Siguen las especulaciones sobre un Grexit. No hay solución a su crisis de deuda

23 de febrero de 2017

23 de febrero de 2017 — La crisis griega continua ante un Fondo Monetario Internacional (FMI) que sigue sin aceptar unirse al tercer rescate y una Alemania que continúa haciendo llamados para que lo haga. La Canciller alemana Angela Merkel se reunió ayer en Berlín con la directora del FMI, Christine Lagarde.

Mientras tanto, siguen las especulaciones sobre la salida de Grecia de la Unión Europea, un Grexit. Una encuesta en Europa hecha por el Instituto de Investigaciones Forsa para la revista Stern, mostró que un 52% de las personas entrevistadas quieren que Grecia se salga de la Eurozona. (Los encuestadores no se atrevieron a preguntar si querían que Alemania se saliera de la zona del euro).

El FMI sigue insistiendo en que la deuda griega es impagable y se opone a la exigencia de la Unión Europea (de Alemania, específicamente) de que Grecia mantenga un superávit presupuestal del 3.5% durante una década hasta el 2018, algo que ningún país de la Eurozona ha hecho nunca. Sin embargo, el FMI sigue exigiendo “reformas” que son tan mortales como la exigencia del 3.5%, solo para pagar la deuda. Estas mentadas reformas dizque “a fondo”, van a causar más desempleo, más recortes en las pensiones y reformas en el mercado laboral.

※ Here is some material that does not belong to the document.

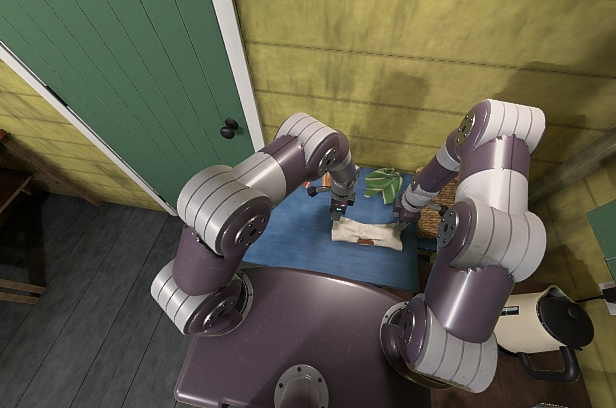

Según el diario londinense Guardian, los acreedores piden reformas fiscales, porque un 50% de los que ganan un salario en Grecia no pagan impuestos sobre la renta, en comparación a un 8% del resto de la Eurozona. Pero la razón de esto es el desplome de la economía del país, en donde la mitad de la fuerza laboral está desempleada o gana tan poco que no puede pagar impuestos. Grecia está apenas por encima de Bulgaria y Rumania en términos de pobreza oficial, en donde las estadísticas Eurostat, mostraron que en el 2015 un 22.2% de la población sufría de severas carencias materiales, casi el doble de las cifras del 2008. Globalmente, en ese mismo período, el nivel de pobreza en la UE cayó de 8.5% a 8.1%. Más del 75% de las familias griegas sufrieron en el último año reducciones significativas en sus ingresos, según resultados de una encuesta de la confederación empresarial GSEVEE y la encuestadora Marc. Una tercera parte de las familias tienen por lo menos a uno de sus miembros desempleado y un 40% dijo que tuvieron que reducir sus gastos en alimentos.

Un ejemplo de este aumento de la pobreza se halla en las cifras de un banco de alimentos ateniense que cubre el centro de Atenas. Están registradas alrededor de 11,000 familias (unas 26,000 personas) ahora, en comparación con las solo 2,500 en el 2012 y las 6,000 en el 2014, dijo Katsouli. Ahora bien, alrededor de 5,000 de estas personas, casi la mitad, son niños.